Я имел в виду привлечь в Союз великих князей и использовать их влияние для защиты и укрепления позиций орловских коннозаводчиков. Великий князь Дмитрий Константинович был ярым сторонником орловского рысака, другой великий князь, Петр Николаевич, имел орловский завод, и, наконец, великий князь Николай Николаевич всегда интересовался спортом и лошадьми, хотя был больше любителем собак, чем лошадей. Я поддерживал хорошие отношения с Дмитрием Константиновичем и был хорош с дворами двух других великих князей, но – неожиданно наткнулся на решительный отказ. Дмитрий Константинович объяснил мне, что и ему, и Петру Николаевичу, и Николаю Николаевичу неудобно вмешиваться в борьбу, не будучи официально уполномоченными и не служа по коннозаводскому ведомству. События 1905 года еще были свежи в памяти, и великие князья избегали, насколько могли, вмешиваться в общественную и административную жизнь, ибо таково было категорическое желание государя императора.

Разговор с великим князем еще больше укрепил меня во мнении о необходимости Союза. Хорошо продумав этот вопрос, я решил, что настало время действовать. Был составлен проект устава – его утвердил Московский градоначальник – собрали группу учредителей и без шума зарегистрировали Союз. Большая передовая статья и устав были напечатаны в «Рысаке и скакуне». Метизаторы пришли в бешенство. Дело дошло до того, что меня хотели вызвать на дуэль и убить, но все ограничилось одной болтовней и угрозами.
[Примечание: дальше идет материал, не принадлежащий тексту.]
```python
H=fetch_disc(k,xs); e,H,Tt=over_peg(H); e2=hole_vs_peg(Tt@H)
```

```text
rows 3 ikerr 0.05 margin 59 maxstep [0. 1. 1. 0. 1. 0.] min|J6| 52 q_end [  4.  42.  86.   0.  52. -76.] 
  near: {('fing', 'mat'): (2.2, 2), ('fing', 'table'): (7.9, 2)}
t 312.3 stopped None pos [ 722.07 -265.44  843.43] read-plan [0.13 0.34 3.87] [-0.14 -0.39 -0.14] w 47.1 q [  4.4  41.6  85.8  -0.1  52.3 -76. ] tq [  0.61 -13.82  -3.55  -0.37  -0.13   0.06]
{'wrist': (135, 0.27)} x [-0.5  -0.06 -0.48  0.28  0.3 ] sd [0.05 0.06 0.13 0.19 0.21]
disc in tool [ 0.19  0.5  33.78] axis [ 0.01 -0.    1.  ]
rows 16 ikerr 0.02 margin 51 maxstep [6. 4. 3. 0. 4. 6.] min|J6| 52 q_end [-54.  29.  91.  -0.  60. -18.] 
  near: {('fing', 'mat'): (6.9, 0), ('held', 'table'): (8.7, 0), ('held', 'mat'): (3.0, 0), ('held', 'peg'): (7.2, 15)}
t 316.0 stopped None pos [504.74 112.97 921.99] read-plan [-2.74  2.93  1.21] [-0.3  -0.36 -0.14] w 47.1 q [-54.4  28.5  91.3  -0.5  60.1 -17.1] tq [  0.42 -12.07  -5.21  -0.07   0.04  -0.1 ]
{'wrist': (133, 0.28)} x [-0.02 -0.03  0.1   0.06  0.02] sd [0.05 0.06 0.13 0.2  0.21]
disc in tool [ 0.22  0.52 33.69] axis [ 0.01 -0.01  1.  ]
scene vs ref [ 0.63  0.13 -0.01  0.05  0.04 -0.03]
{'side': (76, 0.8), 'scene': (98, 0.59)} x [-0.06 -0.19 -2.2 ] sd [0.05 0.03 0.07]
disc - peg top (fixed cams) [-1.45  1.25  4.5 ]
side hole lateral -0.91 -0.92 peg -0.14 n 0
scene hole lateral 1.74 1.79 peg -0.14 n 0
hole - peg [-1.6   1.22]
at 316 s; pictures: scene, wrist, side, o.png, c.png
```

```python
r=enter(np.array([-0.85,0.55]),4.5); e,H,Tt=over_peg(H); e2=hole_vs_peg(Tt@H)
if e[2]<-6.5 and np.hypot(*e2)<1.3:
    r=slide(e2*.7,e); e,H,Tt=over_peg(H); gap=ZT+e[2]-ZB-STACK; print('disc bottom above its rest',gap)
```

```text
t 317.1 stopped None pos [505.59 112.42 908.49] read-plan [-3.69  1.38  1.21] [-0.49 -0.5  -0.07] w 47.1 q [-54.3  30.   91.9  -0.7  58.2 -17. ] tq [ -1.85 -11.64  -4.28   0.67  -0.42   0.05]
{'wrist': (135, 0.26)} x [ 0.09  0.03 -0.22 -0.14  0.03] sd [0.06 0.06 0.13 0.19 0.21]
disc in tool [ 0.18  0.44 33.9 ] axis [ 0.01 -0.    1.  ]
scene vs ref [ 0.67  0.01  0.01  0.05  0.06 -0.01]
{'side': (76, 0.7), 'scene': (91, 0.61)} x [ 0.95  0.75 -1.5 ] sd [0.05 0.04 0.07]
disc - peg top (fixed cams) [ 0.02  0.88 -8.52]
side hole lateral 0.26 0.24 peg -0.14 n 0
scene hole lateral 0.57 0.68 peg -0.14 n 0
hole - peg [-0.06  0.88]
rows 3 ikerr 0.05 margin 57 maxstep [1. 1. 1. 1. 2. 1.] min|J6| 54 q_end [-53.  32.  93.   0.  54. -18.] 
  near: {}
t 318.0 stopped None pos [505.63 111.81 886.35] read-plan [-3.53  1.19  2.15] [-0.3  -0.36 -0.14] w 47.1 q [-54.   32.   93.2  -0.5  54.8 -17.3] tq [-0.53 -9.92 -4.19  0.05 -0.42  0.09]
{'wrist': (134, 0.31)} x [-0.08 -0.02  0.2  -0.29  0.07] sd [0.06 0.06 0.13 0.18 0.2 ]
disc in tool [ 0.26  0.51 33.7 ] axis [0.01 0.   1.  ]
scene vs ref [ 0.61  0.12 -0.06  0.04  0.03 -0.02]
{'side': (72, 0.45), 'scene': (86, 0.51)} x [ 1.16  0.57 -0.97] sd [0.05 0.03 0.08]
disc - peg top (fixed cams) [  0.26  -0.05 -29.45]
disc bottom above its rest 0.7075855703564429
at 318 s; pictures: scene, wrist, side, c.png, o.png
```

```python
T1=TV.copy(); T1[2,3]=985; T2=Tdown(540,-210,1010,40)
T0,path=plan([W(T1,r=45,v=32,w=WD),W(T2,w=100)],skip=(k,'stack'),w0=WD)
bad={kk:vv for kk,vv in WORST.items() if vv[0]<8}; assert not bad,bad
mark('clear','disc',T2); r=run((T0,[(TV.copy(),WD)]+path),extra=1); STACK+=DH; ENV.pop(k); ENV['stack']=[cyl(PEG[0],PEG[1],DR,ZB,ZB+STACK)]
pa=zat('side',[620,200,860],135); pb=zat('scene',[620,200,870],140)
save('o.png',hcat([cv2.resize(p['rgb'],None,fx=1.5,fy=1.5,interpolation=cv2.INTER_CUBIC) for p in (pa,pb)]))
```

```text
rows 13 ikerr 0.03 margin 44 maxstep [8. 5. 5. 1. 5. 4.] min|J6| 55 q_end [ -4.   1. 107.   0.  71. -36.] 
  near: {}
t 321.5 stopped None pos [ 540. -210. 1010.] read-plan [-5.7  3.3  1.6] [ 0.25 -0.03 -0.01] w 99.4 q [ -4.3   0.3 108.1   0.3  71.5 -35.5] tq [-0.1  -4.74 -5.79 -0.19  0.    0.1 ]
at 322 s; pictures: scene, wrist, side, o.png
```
На первом же собрании почетным председателем Союза был избран великий князь Петр Николаевич, а Дмитрий Константинович и Николай Николаевич – почетными членами. Великие князья охотно приняли избрание и оказывали нам поддержку официально, вплоть до давления на государя императора. Председателем Союза мы избрали почтенного Н. И. Родзевича, виднейшего коннозаводчика, рязанского городского голову, превосходного оратора.[60] Горячо встретили Союз коннозаводчики-орловцы, а метизаторы и враждебное нам Главное управление коннозаводства в значительной степени смягчили тон, вынужденные считаться с новой силой. Союзу суждено было сыграть совершенно исключительную роль в деле спасения орловской породы.

В «мирное» время Союз дремал, ничего не делал и лениво собирался раза два в год, но, когда метизаторы подымались и под талантливым водительством хитрого Шубинского, опираясь то на всесильного Столыпина, то на Государственную Думу, то на Государственное коннозаводство, открывали против нас поход, Союз немедленно приходил в движение, собирался, печатал статьи и воззвания, посылал петиции и депутации, шумел, взывал ко двору, земским и дворянским собраниям – и так трижды побеждал!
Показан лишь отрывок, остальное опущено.